Data augmentation can effectively resolve a scarcity of images when training machine-learning algorithms. It can make them more robust to unseen images. We present a lesion conditional Generative Adversarial Network (LcGAN ) to generate synthetic Computed Tomography (CT) images for data augmentation. A lesion conditional image (segmented mask) is an input to both the generator and the discriminator of the LcGAN during training. The trained model generates contextual CT images based on input masks. We quantify the quality of the images by using a fully convolutional network (FCN) score and blurriness. We also train another classification network to select better synthetic images. These synthetic CT images are then augmented to our hemorrhagic lesion segmentation network.
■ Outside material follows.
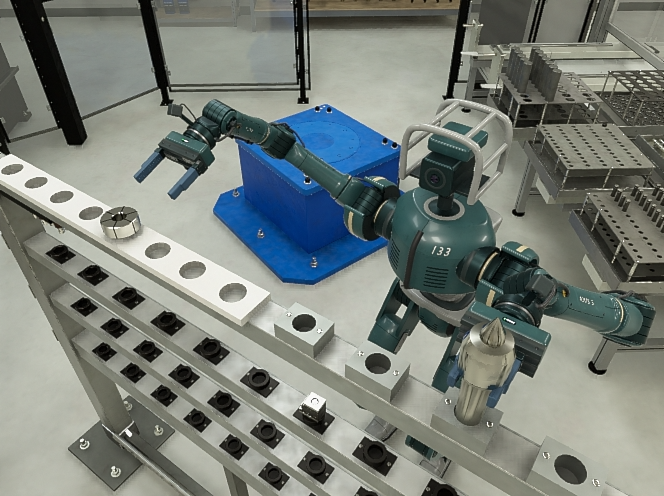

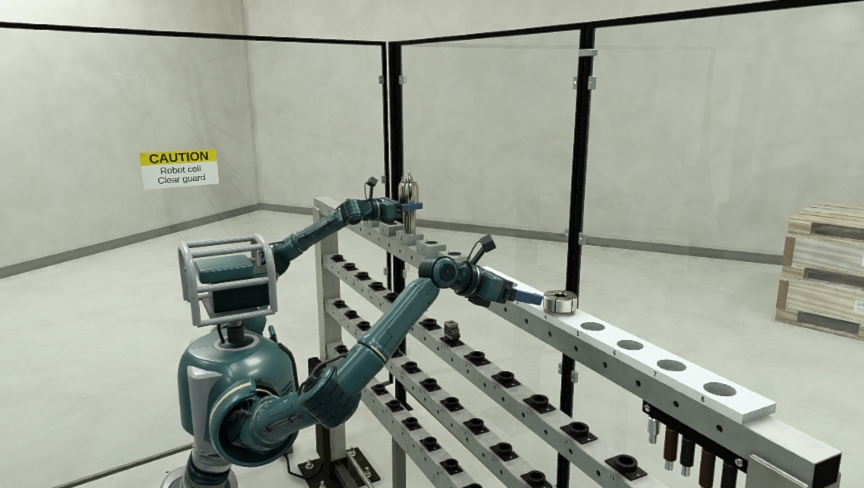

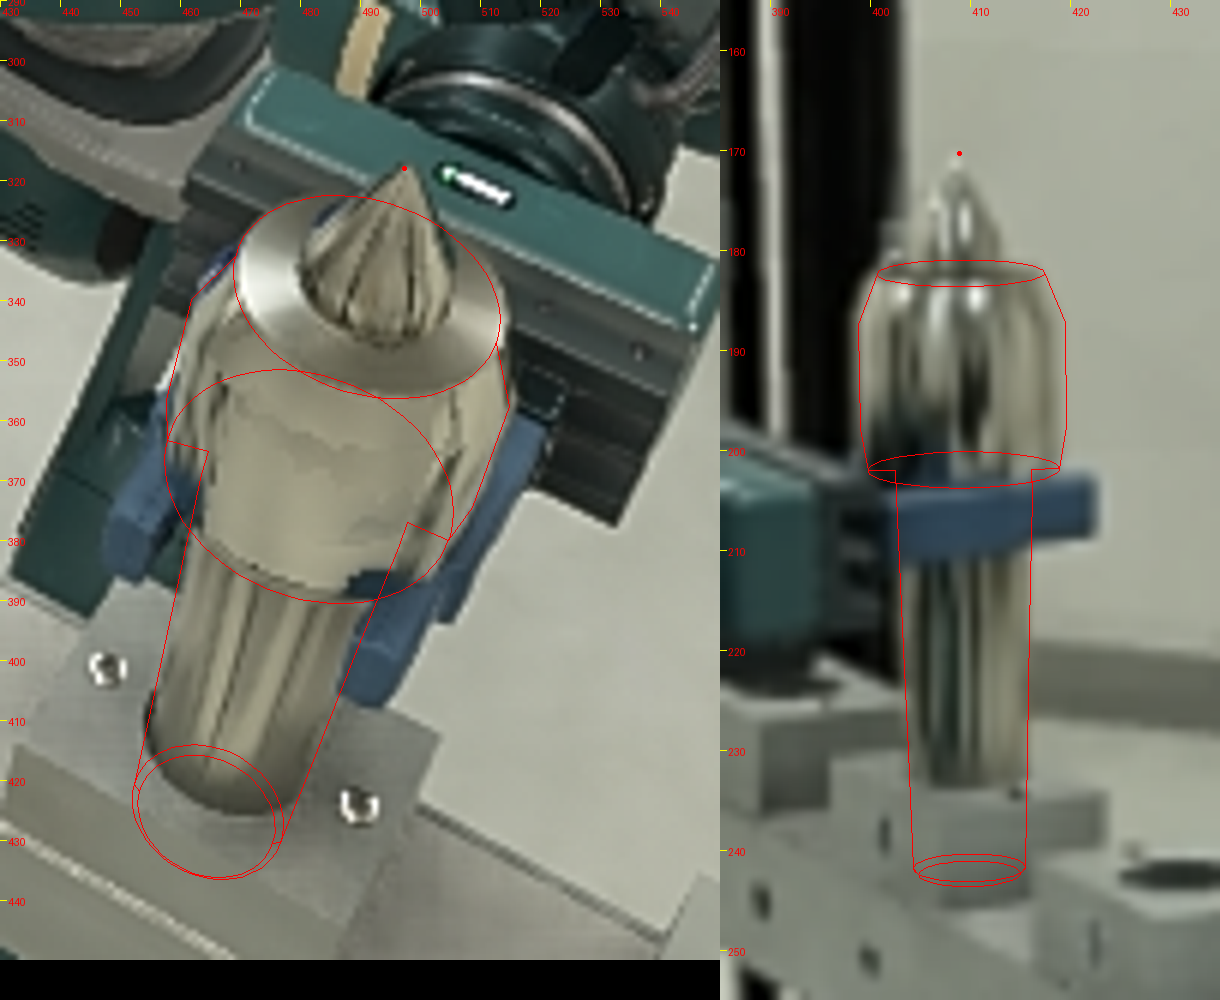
By applying this augmentation method on 2.5%, 10% and 25% of original data, segmentation improved by 12.8%, 6% and 1.6% respectively.
Introduction
Although deep learning architectures have solved challenging computer vision tasks in recent years [1], [2],[3], they require large amounts of data. In the medical field, collecting this vast amount of data is still quite challenging, and models tend to overfit if trained with limited data. As a solution to this problem, synthetic data is commonly added. Standard image transformation techniques like rotations, rescaling and contrast changes are some traditional methods of augmenting image datasets. These methods provide some variations in the dataset when there are a small number of samples. Nonetheless, these methods are still limited [4], as each new synthetic image is a transformation of a single image.